This past spring, Indiana saw unemployment rise dramatically following the implementation of sweeping lockdowns needed to slow the spread of COVID-19. This pause in economic activity drove the state’s unemployment to a whopping 17.5% in April 2020—a rate greater than any experienced in the last 40 years.
As economic activity resumed throughout the summer, Indiana’s unemployment rate fell to 6.2% by September. While this is twice as high the pre-pandemic unemployment rate, it is nonetheless a sign of progress.
More concerning than the unemployment rate, however, is the participation rate. Often overlooked by the headlines, the participation rate measures the share of people in the labor market, meaning they are either employed or actively seeking employment.

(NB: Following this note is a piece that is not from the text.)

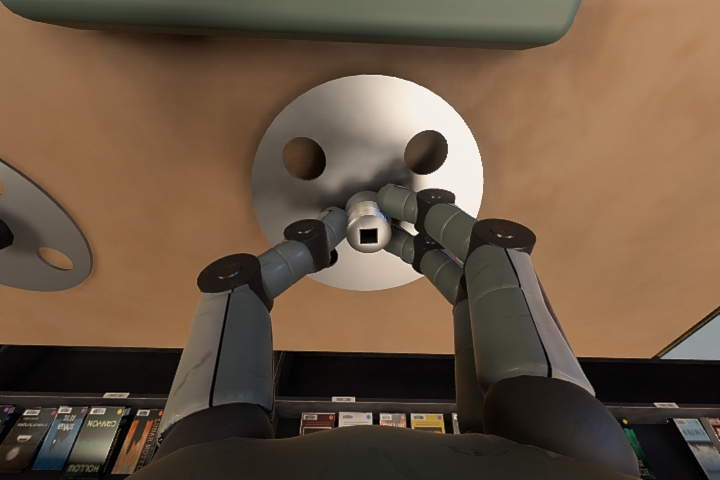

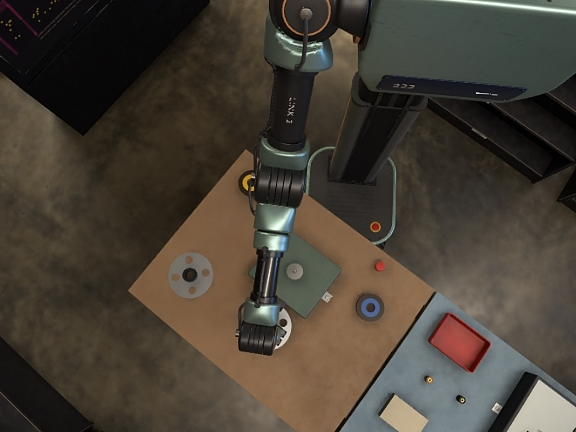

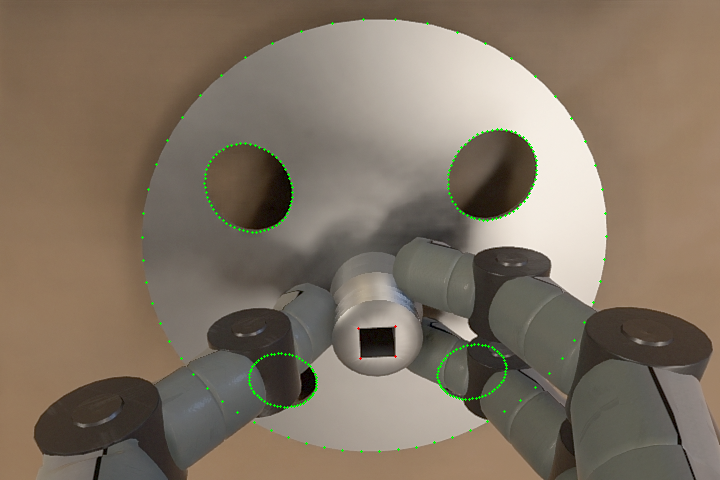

If one wants to truly assess the health of the labor market, the participation rate needs to be weighed alongside the unemployment rate. This is because the unemployment rate does not take into account people who have exited the labor market. In other words, if someone who is unemployed gives up looking for a job, this person no longer enters the unemployment equation.
Like many other states, Indiana has seen a general decline in its participation rate, falling from a peak at just over 71% in 1995 to around 63% according to the most recent data. Indiana’s declining participation rate follows that of the nation and can be explained by many factors, though scholars have varying takes on the most concerning causes and potential interventions.
The participation rate is all the more relevant now as many people, particularly women, are leaving the labor market as result of disruptions caused by the coronavirus. Indeed, declining labor market participation is believed to be contributing to declining unemployment rates, making the labor market appear healthier than it really is.
Past economic disruptions, like the Great Recession, have coincided with longer-term drags on labor market participation. If the current pandemic-driven disruption does the same, it could inhibit economic growth in the years ahead.
Forthcoming research from both the Brookings Institution and the American Enterprise Institute conducted as part of the Indiana GPS Project explore additional challenges to Indiana’s future economic growth. These include issues related to worker skills, job quality, and demographics that could further weaken labor market participation.